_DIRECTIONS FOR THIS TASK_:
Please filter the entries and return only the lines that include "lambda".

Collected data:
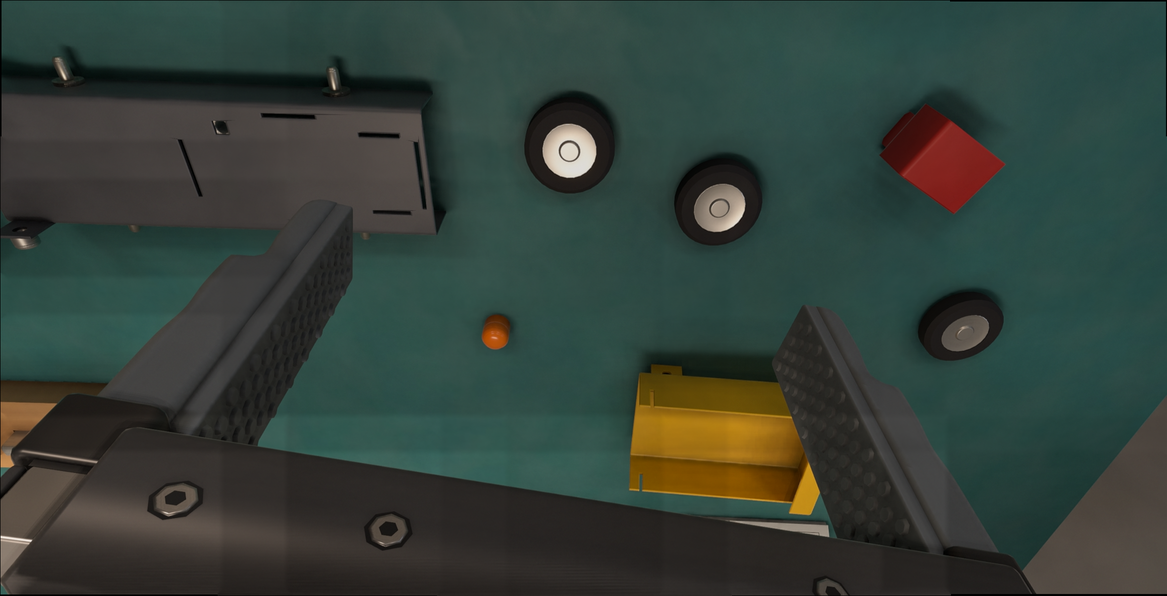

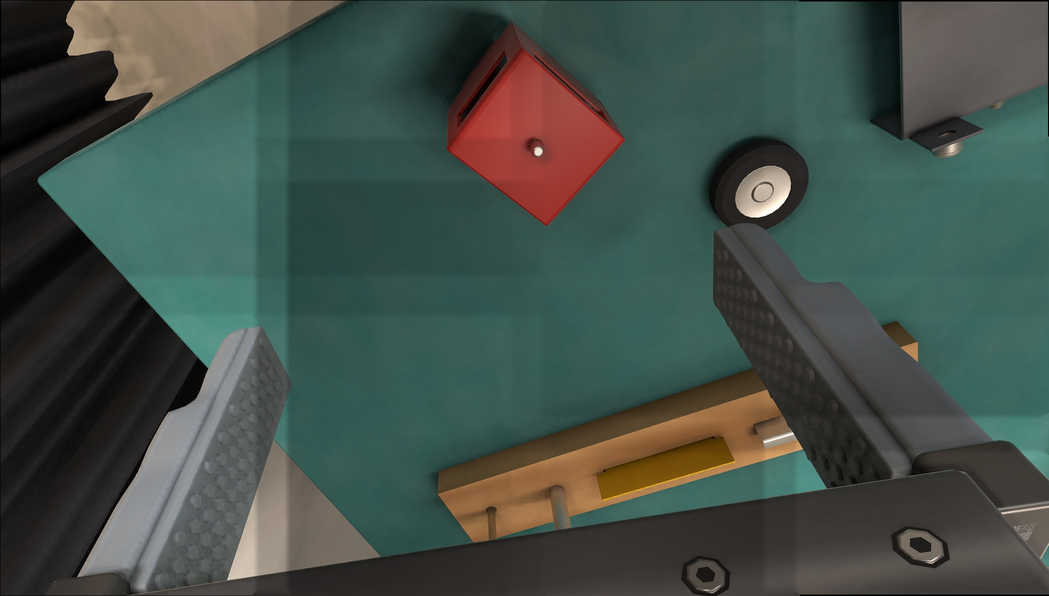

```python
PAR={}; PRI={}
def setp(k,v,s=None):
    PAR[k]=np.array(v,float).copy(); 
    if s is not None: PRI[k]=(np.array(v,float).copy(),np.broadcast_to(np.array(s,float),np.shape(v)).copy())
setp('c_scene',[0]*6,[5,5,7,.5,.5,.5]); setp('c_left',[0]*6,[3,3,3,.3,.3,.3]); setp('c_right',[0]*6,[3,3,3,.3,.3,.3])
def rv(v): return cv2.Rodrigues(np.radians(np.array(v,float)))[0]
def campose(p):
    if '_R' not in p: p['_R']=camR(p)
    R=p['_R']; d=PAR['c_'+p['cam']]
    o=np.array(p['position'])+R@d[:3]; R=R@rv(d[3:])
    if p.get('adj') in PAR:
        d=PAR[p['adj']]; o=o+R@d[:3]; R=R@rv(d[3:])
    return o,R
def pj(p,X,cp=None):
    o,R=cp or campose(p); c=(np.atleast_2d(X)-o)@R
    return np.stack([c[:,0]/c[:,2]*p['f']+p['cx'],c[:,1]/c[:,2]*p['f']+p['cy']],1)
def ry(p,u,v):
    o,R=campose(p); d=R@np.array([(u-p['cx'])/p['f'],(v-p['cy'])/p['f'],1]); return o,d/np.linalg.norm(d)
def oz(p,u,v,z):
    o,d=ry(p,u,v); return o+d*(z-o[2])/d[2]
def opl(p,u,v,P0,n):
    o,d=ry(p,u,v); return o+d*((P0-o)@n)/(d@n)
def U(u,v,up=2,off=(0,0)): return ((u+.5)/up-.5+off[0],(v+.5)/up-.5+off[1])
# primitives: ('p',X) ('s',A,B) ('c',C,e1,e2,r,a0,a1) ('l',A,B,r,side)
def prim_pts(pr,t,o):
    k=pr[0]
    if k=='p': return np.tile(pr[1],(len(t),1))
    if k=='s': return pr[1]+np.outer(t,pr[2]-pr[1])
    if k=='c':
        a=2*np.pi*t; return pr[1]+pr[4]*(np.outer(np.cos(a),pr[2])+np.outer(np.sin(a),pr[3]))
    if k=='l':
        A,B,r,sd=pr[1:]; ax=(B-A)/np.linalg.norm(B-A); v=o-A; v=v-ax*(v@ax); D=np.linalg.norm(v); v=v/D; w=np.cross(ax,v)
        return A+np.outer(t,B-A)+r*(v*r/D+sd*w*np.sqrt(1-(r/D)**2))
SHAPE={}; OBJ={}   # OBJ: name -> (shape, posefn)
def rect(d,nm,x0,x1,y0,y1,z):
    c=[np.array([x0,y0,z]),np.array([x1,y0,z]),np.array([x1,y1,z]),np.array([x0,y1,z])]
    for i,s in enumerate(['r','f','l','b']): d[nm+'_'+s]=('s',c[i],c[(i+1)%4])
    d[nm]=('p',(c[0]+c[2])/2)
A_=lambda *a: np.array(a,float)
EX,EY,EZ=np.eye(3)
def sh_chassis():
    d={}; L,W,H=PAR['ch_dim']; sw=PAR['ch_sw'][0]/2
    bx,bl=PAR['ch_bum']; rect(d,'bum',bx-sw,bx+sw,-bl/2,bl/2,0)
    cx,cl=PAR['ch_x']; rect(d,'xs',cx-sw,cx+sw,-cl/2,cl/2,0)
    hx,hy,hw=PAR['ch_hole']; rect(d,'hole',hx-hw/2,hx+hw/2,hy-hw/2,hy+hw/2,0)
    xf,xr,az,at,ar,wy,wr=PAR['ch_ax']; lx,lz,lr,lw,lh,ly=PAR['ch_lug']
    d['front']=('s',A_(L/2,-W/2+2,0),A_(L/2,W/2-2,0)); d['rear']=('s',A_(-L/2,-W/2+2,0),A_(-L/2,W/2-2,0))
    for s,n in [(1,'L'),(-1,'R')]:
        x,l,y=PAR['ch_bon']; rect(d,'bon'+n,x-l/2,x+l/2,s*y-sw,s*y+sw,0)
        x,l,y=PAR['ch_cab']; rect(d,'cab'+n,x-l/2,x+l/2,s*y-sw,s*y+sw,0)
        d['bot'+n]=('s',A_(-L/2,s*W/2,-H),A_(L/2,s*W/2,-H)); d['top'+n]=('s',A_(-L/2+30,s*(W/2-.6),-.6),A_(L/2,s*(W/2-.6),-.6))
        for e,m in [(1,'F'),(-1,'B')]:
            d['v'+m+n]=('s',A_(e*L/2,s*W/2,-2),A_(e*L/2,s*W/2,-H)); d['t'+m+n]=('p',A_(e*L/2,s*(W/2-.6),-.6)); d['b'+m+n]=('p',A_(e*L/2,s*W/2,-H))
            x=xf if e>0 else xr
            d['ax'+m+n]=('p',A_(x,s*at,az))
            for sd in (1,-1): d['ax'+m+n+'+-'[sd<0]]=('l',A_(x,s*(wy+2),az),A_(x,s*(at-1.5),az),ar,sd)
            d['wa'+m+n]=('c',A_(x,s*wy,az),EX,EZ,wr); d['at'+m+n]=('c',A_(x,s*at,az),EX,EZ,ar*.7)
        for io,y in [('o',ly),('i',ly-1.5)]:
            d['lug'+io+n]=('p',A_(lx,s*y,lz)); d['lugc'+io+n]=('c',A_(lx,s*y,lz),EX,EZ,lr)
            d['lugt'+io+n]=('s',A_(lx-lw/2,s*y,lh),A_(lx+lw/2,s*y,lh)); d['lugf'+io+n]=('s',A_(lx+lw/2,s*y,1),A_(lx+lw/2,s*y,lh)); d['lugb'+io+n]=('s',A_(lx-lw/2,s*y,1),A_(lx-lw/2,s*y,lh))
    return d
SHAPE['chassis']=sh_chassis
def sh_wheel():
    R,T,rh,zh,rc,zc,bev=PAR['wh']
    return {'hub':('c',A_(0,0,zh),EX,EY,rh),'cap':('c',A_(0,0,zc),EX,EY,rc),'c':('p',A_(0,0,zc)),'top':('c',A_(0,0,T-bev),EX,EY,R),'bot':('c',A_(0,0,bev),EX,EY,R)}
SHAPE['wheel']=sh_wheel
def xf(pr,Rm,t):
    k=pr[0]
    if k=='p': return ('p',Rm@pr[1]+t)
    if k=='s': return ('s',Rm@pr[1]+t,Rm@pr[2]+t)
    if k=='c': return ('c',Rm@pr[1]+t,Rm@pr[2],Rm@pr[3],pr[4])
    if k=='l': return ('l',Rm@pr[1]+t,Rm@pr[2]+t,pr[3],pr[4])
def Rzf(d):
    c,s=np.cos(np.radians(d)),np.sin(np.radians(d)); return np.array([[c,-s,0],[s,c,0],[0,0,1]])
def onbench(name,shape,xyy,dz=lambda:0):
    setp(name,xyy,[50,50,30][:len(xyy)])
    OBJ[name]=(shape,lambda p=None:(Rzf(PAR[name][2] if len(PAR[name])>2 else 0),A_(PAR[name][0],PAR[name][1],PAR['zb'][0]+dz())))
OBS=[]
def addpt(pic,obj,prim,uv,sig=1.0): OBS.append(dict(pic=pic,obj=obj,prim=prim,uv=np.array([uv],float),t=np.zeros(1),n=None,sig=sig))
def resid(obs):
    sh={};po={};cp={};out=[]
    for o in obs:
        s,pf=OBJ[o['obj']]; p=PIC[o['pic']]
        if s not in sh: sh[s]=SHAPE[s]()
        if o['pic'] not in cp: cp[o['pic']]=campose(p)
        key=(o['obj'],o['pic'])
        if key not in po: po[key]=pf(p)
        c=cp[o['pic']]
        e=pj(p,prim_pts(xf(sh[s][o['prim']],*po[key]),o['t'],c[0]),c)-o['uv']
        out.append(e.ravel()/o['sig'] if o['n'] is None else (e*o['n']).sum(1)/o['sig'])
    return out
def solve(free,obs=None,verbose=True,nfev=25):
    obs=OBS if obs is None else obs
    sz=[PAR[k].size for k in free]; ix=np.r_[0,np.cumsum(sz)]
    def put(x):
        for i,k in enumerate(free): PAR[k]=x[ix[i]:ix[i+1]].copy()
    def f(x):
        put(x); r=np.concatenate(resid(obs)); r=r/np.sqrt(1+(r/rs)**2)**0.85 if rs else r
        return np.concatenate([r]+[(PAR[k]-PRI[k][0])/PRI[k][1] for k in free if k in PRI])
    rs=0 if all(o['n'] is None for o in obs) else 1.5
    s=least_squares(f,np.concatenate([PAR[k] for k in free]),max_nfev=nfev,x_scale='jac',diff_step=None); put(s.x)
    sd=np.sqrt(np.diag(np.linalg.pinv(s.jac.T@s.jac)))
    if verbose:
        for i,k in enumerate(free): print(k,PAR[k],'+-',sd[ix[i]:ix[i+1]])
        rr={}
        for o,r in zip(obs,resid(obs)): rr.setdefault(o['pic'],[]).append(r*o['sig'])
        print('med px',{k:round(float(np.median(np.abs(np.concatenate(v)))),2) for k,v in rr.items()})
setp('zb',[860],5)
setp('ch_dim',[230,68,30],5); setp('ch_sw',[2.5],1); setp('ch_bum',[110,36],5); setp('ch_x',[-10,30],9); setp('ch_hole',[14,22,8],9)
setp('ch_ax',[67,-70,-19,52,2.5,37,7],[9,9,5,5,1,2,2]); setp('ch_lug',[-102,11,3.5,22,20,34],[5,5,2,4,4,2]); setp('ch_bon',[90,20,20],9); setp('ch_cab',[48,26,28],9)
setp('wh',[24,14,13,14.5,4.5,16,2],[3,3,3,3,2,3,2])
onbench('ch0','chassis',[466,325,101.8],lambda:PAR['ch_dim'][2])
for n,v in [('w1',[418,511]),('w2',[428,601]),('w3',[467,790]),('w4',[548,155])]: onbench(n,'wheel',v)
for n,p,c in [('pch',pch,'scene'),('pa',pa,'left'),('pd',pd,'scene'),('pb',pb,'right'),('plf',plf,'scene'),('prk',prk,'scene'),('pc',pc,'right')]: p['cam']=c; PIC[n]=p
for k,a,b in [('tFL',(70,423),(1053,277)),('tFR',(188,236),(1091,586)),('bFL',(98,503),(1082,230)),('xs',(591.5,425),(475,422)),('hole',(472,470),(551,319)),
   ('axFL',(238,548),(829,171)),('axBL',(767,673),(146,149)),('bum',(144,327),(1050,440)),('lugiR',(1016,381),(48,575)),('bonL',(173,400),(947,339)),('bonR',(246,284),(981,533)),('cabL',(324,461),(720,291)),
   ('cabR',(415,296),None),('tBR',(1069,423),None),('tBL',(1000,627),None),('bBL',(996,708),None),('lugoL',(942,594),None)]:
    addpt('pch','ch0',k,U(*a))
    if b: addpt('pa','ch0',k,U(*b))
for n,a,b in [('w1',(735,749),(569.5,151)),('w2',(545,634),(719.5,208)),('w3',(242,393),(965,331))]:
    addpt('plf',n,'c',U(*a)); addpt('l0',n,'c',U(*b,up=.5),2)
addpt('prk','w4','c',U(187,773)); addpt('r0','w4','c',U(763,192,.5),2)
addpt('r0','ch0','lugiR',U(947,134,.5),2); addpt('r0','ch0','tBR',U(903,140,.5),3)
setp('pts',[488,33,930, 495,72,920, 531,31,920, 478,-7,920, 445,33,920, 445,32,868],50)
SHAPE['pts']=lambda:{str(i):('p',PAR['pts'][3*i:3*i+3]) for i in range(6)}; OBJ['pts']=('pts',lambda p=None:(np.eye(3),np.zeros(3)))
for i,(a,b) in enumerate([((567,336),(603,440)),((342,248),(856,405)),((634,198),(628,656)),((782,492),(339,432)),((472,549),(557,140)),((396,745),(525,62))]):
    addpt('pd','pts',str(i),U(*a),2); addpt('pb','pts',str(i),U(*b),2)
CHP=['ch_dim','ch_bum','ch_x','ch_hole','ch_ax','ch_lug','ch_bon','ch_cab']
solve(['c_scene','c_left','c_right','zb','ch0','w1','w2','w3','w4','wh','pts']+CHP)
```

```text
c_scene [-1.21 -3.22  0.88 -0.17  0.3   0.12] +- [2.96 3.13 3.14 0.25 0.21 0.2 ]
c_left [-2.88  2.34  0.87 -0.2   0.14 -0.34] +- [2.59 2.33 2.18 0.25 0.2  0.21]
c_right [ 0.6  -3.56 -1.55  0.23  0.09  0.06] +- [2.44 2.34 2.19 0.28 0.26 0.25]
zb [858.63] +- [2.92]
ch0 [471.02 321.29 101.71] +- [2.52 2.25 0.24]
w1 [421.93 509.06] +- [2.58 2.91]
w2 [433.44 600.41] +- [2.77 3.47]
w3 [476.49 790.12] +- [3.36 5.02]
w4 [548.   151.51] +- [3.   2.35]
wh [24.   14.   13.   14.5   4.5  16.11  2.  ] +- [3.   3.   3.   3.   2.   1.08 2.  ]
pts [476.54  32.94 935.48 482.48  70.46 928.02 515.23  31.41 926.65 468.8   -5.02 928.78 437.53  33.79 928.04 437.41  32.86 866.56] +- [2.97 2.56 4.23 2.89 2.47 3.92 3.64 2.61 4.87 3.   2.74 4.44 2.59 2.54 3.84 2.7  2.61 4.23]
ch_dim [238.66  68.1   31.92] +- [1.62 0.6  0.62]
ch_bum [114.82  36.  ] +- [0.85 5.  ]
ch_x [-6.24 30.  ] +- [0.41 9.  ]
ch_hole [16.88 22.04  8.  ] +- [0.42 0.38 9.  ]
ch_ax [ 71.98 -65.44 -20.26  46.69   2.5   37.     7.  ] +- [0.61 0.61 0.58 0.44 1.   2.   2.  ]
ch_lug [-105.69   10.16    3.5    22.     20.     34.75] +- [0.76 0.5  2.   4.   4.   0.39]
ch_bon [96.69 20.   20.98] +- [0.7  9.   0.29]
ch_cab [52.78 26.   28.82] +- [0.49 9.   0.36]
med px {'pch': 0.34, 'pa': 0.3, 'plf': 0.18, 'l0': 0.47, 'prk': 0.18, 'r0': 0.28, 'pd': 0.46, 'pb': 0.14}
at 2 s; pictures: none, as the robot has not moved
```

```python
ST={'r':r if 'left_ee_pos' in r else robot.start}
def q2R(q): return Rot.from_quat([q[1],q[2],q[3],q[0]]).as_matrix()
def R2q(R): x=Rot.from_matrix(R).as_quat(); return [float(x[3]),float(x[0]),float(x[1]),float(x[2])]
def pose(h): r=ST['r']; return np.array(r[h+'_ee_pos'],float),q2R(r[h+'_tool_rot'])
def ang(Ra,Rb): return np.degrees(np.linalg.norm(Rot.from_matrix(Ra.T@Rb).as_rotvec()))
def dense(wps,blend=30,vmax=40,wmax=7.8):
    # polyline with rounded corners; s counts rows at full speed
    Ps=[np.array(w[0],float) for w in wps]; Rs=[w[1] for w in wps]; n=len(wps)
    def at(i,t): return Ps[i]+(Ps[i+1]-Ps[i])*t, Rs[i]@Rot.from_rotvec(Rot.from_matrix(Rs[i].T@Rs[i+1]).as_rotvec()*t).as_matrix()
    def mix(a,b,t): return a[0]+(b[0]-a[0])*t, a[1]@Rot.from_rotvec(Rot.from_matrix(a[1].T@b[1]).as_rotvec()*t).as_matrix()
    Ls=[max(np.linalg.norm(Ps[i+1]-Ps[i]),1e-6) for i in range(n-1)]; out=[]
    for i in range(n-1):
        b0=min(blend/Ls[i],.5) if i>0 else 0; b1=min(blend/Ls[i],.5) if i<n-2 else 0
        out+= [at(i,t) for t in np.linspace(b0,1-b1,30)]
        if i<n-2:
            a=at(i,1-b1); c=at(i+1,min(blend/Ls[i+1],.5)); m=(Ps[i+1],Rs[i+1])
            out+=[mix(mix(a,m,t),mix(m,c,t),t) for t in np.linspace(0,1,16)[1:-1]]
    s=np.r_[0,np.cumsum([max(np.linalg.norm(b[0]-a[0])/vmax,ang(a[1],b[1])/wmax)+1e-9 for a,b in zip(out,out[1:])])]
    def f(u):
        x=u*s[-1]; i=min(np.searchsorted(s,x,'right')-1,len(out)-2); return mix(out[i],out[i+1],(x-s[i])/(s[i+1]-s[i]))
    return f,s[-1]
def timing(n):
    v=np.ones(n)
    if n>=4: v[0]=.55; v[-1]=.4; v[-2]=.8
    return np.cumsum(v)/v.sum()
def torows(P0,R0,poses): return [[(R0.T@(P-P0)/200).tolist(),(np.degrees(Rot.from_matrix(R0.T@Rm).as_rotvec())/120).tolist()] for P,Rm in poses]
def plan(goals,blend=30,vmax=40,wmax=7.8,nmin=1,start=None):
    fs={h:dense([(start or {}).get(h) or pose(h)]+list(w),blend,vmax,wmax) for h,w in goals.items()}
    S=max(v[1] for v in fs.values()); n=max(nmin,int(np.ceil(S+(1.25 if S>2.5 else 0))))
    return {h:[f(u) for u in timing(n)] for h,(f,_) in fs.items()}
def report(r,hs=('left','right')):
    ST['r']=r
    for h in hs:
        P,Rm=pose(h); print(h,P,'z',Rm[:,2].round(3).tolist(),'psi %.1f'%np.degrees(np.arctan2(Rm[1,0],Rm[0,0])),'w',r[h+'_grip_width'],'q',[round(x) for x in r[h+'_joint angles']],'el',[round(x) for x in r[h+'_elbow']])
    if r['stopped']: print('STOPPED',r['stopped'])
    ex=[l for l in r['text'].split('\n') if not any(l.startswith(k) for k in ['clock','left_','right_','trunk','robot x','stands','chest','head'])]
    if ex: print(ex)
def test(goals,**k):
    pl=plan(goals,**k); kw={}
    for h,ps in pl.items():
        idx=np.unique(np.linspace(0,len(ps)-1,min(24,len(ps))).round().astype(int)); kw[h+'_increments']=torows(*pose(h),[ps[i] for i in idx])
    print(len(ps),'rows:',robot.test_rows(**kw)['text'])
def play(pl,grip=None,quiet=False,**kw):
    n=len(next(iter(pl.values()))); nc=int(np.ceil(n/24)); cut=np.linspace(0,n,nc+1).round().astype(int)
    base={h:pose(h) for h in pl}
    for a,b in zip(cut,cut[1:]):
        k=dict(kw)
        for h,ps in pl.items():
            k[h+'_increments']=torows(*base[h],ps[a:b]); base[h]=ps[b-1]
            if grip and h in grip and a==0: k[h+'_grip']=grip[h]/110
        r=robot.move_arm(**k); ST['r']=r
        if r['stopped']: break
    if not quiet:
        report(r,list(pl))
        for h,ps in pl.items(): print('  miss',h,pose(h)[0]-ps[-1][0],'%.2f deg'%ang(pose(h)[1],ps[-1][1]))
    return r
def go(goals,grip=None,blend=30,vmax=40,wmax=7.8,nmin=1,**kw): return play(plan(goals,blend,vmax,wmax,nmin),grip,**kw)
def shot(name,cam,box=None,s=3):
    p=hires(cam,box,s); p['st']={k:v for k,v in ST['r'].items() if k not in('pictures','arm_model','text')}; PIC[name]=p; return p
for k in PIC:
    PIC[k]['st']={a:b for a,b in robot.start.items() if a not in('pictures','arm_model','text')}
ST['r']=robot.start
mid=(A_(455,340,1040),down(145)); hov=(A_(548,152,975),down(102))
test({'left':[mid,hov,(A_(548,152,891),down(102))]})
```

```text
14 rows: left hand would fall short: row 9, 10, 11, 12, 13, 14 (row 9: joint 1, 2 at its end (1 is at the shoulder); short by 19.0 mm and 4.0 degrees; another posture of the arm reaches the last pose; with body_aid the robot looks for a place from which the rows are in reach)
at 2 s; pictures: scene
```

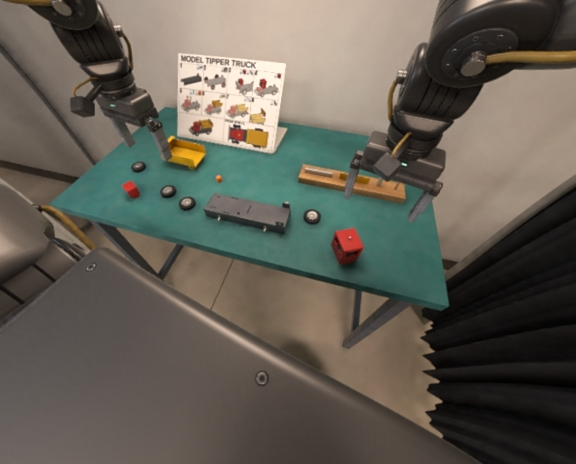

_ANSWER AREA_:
A_=lambda *a: np.array(a,float)
def onbench(name,shape,xyy,dz=lambda:0):
    OBJ[name]=(shape,lambda p=None:(Rzf(PAR[name][2] if len(PAR[name])>2 else 0),A_(PAR[name][0],PAR[name][1],PAR['zb'][0]+dz())))
onbench('ch0','chassis',[466,325,101.8],lambda:PAR['ch_dim'][2])
SHAPE['pts']=lambda:{str(i):('p',PAR['pts'][3*i:3*i+3]) for i in range(6)}; OBJ['pts']=('pts',lambda p=None:(np.eye(3),np.zeros(3)))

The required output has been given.